Somewhere in between the V-ups and the push-ups and the side-to-side crunches the old S9 vertebrae decided to protest again.  I came home with a pretty sore back Friday morning.  

I planned to swim and spin on Saturday, so I figured I would get in the pool and see how I did.  I was a bit stiff, but I thought it might loosen things up.  Swimming, fine.  Spinning, okay.  I even did 40 minutes of walking/jogging on the treadmill (yeah, little private triathlon of training--I am awesome).  Fine.  Working out, all fine.  

Then, in the afternoon, more pain.  

After my pain killers wore off last night, and today, super pain.  
Dramatic reenaction of my butt and back pain.
Here are the things that are not fine: sitting, getting up from sitting, standing too long, rolling over in bed, bending over slightly to the side in either direction, picking up heavy things, laying down sometimes.  I went into see the doctor today because the last time I had these symptoms, I also had a UTI (TMI?), which can cause severe back pain and infect your kidneys, yikes!

Since the symptoms of Back-Attack 2.0 were nearly identical to Back-Attack 1.0, I decided I better get check out.  

Nope, it's just the S9 acting up again.  Only this time, I have way less pharmaceutical assistance.  Anti-inflammatory drugs, heat, and taking it easy--stupid!

I did make an appointment with my real doctor.  Hopefully she can give me some ideas for how to take care of my problematic hips and lower back a bit more proactively.  Maybe some physical therapy?  I'd like to avoid back attack 3.0.  

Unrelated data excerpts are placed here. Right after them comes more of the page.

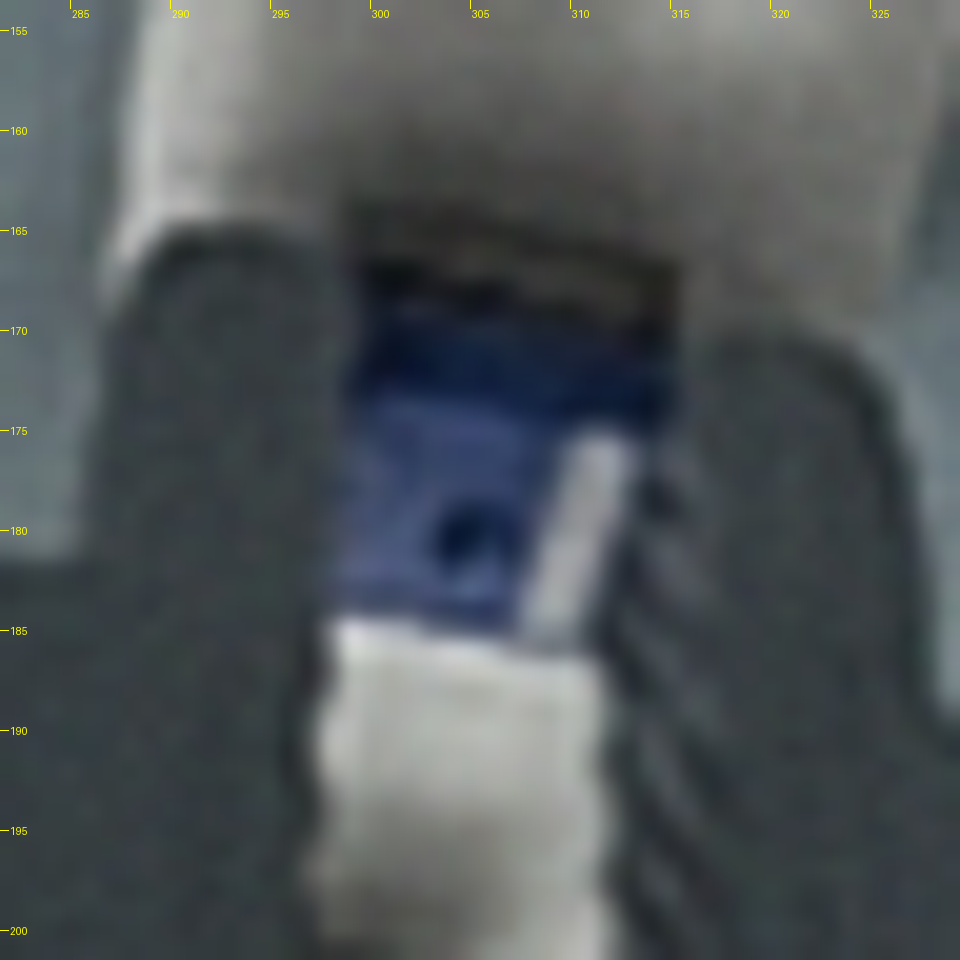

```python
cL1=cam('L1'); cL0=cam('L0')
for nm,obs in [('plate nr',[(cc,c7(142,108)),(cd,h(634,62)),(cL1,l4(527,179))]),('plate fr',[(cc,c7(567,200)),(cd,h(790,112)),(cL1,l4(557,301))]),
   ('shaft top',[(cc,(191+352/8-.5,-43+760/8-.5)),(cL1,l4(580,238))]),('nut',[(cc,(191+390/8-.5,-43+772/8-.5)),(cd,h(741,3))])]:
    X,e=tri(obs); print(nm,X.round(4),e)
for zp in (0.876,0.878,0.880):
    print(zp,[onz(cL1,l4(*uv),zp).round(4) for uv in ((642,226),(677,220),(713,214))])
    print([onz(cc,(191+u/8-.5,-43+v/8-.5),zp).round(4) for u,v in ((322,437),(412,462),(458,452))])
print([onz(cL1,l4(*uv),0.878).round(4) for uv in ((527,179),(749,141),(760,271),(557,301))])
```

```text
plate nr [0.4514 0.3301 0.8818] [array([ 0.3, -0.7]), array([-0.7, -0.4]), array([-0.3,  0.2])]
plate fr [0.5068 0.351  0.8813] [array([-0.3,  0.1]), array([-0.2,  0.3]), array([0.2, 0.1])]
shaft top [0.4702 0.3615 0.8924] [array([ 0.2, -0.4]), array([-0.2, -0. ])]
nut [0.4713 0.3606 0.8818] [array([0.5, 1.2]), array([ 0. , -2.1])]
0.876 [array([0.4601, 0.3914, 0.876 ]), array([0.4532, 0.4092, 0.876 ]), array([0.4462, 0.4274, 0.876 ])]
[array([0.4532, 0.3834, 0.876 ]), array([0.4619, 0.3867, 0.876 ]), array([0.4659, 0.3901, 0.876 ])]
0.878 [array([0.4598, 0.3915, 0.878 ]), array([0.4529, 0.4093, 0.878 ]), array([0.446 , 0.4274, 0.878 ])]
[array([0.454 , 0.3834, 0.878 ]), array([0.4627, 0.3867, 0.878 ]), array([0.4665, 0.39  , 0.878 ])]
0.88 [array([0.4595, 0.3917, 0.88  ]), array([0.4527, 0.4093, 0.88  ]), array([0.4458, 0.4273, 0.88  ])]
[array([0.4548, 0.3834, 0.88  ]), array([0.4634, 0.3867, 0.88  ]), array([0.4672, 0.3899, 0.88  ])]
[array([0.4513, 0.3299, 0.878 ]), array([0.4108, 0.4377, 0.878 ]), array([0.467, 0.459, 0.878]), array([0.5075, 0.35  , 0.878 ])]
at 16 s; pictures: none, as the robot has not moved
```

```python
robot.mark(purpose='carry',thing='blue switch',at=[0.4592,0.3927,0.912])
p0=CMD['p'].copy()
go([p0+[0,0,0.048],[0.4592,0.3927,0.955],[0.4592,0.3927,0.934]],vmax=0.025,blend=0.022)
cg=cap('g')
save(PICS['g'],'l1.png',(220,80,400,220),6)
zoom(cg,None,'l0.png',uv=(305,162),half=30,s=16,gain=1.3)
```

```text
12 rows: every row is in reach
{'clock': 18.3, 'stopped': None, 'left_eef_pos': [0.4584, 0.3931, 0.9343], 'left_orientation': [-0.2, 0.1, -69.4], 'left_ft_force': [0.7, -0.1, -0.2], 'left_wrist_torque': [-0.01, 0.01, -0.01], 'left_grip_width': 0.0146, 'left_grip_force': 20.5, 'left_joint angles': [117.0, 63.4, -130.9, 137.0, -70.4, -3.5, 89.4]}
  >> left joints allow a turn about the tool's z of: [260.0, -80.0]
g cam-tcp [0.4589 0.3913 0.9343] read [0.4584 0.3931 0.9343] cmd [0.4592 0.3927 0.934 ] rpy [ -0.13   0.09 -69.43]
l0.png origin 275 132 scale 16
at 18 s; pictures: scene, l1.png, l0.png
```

So, yes to low impact stuff once I am healed.
No to abs and back classes, at least until I get a prescription for that kind of activity.

Or maybe I should just give up on exercise.  It will kill you.  

Tuesday, March 12, 2013

Been There, Done That: Yeah!?!

During Secu-Lent I weigh in on Wednesdays, because Lent started on Wednesday, February 13th.  Last Tuesday, the Dow hit its record high and someone on the "All Things Considered" described the significance.

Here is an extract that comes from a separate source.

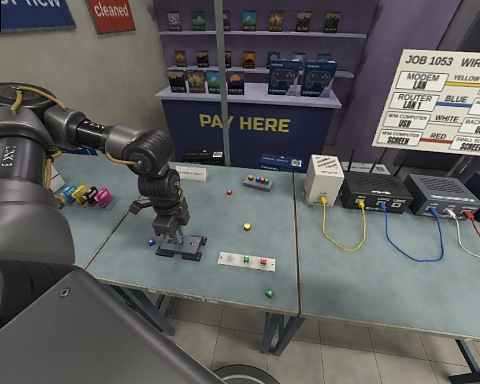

The analysis of the Dow said something like, "well, it's good, because people made back the money they lost in the recession.  But, it's not like there is going to be any champagne corks popping."

That's how I am feeling.  Secu-Lent has been a great success in the first half +.  For the most part, I feel good.  I am losing weight.  And, it hasn't been that hard (okay, this week has been a bit hard).  I am also feeling pretty good in the gym.

Yet, despite my successes, I feel like I am still just making up lost ground.  If I hit my next "milestone" tomorrow, that puts me back at where I started in January 2012.  Ugh.

If I follow that logic, though, that I am just treading trodden ground.  I have to get to my lowest weight in recent history: after the Juice challenge when I bottomed out at 214, before I will be covering new territory.